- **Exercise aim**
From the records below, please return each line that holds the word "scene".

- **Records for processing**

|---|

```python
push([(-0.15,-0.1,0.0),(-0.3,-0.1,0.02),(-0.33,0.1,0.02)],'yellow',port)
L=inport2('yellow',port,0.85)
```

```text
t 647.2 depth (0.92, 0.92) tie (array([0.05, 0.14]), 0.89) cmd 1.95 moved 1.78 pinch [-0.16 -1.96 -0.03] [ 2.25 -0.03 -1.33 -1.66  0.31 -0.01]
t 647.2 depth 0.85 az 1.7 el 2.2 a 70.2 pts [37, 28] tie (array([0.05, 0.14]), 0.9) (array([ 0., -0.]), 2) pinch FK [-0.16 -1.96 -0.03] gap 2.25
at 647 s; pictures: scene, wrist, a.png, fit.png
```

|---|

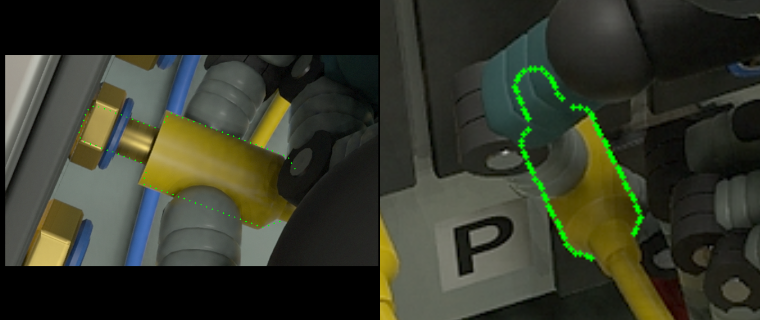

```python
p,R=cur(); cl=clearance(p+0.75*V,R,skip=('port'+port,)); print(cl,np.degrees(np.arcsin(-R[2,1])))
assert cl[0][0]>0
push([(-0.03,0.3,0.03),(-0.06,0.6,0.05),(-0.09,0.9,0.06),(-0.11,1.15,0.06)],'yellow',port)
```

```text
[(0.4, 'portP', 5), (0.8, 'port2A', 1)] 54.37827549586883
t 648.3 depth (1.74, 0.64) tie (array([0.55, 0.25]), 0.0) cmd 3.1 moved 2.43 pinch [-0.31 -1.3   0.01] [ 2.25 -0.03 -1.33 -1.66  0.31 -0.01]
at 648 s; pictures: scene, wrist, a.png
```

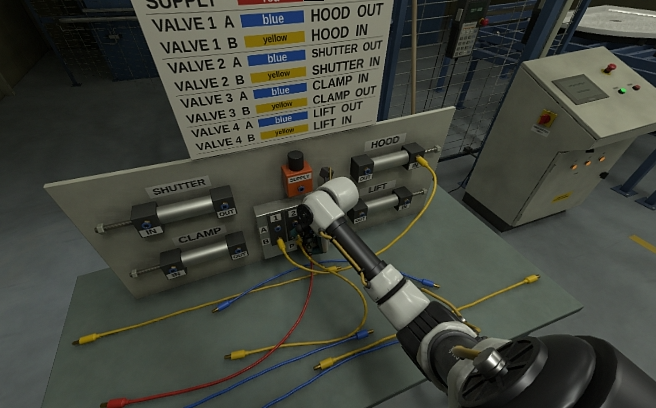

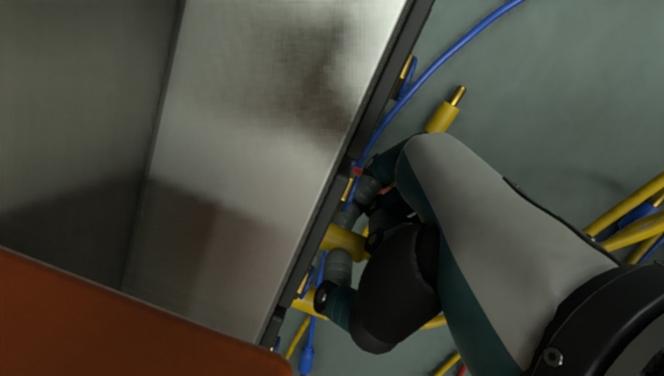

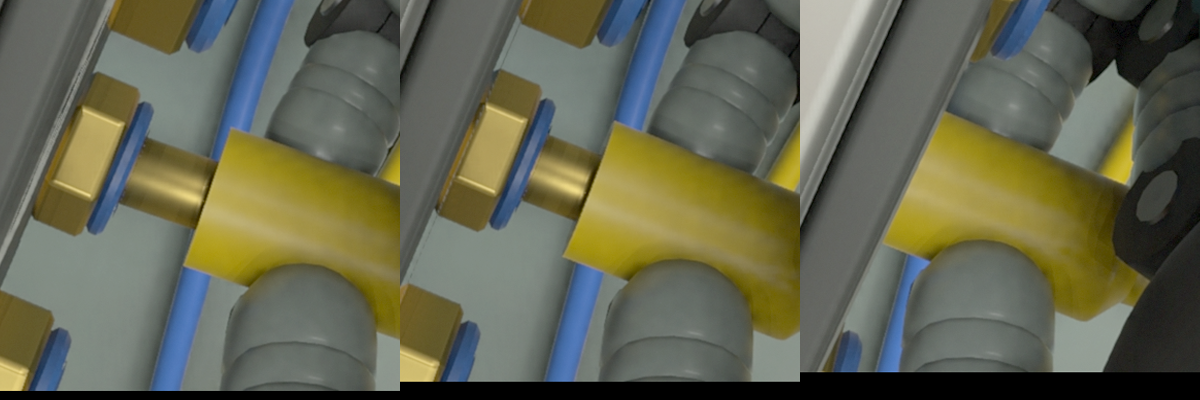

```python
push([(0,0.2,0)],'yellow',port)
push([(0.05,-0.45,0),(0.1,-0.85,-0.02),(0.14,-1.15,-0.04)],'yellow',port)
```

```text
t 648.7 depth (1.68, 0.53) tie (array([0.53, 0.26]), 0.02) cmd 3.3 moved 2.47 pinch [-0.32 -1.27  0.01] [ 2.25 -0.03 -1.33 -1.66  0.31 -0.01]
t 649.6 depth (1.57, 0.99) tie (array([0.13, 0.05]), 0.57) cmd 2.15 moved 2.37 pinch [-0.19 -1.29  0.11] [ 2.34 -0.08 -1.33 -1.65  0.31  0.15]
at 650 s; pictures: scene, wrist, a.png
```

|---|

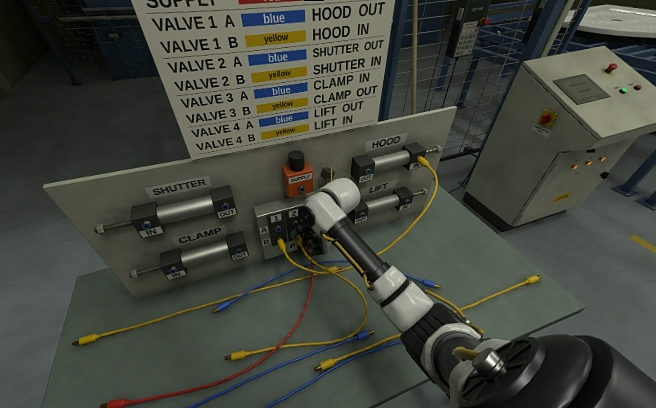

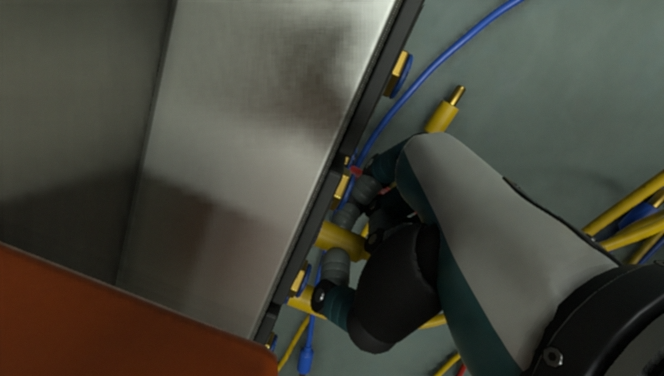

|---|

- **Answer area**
at 647 s; pictures: scene, wrist, a.png, fit.png
at 648 s; pictures: scene, wrist, a.png
at 650 s; pictures: scene, wrist, a.png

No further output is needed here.